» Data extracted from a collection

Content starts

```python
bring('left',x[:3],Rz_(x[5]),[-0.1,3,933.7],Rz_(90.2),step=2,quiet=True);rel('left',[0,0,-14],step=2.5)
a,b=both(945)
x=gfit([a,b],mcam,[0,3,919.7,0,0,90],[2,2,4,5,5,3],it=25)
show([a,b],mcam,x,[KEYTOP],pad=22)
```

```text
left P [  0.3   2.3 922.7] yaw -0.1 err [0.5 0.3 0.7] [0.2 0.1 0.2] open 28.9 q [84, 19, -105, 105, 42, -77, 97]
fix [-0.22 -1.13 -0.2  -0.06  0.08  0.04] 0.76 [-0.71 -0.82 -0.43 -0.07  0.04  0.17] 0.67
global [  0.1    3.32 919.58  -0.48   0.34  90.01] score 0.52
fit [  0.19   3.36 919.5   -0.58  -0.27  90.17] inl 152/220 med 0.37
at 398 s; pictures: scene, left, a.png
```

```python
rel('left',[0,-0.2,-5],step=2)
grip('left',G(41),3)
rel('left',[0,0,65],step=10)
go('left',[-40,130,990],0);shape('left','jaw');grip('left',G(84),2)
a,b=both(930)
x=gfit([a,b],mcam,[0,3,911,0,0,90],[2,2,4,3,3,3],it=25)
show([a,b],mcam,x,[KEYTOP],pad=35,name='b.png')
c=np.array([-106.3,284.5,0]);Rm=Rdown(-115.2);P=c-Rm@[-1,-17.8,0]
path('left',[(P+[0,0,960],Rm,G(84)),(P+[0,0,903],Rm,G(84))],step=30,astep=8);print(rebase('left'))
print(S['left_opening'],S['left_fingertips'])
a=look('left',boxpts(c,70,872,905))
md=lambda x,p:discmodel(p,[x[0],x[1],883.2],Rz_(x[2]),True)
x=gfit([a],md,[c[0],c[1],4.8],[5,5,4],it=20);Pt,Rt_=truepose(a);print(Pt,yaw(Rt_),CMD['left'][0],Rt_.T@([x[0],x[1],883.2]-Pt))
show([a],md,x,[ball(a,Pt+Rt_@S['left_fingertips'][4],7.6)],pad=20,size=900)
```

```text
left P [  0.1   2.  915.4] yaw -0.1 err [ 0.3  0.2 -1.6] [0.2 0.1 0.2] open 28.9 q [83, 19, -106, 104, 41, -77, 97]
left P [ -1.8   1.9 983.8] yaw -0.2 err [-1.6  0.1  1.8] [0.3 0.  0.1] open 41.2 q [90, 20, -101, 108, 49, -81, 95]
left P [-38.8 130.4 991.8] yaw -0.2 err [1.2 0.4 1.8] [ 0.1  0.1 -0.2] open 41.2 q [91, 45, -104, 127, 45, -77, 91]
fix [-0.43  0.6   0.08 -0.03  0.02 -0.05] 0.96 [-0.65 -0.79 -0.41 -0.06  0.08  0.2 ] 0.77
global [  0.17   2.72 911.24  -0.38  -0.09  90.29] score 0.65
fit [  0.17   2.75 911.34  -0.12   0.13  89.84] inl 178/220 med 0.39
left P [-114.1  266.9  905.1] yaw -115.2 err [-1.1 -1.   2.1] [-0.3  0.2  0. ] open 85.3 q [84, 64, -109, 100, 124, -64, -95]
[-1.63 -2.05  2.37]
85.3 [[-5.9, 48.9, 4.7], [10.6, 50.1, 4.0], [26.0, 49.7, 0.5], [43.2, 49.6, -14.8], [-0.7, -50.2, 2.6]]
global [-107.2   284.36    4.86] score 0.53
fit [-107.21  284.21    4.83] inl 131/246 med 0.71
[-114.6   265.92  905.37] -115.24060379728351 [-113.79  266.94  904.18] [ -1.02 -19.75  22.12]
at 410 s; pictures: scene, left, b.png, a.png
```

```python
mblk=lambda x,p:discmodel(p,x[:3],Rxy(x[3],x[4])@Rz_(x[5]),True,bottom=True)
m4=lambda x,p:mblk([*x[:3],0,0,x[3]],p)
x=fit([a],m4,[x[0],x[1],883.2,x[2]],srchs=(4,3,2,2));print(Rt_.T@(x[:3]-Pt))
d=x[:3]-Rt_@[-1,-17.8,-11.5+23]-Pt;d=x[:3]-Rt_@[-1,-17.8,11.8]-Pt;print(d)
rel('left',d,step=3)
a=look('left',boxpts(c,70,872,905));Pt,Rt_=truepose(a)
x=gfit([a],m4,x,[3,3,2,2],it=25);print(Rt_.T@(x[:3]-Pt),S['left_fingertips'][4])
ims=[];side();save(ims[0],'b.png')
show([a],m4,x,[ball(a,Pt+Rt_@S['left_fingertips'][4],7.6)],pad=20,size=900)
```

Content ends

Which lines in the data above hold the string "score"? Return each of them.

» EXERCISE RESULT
global [  0.1    3.32 919.58  -0.48   0.34  90.01] score 0.52
global [  0.17   2.72 911.24  -0.38  -0.09  90.29] score 0.65
global [-107.2   284.36    4.86] score 0.53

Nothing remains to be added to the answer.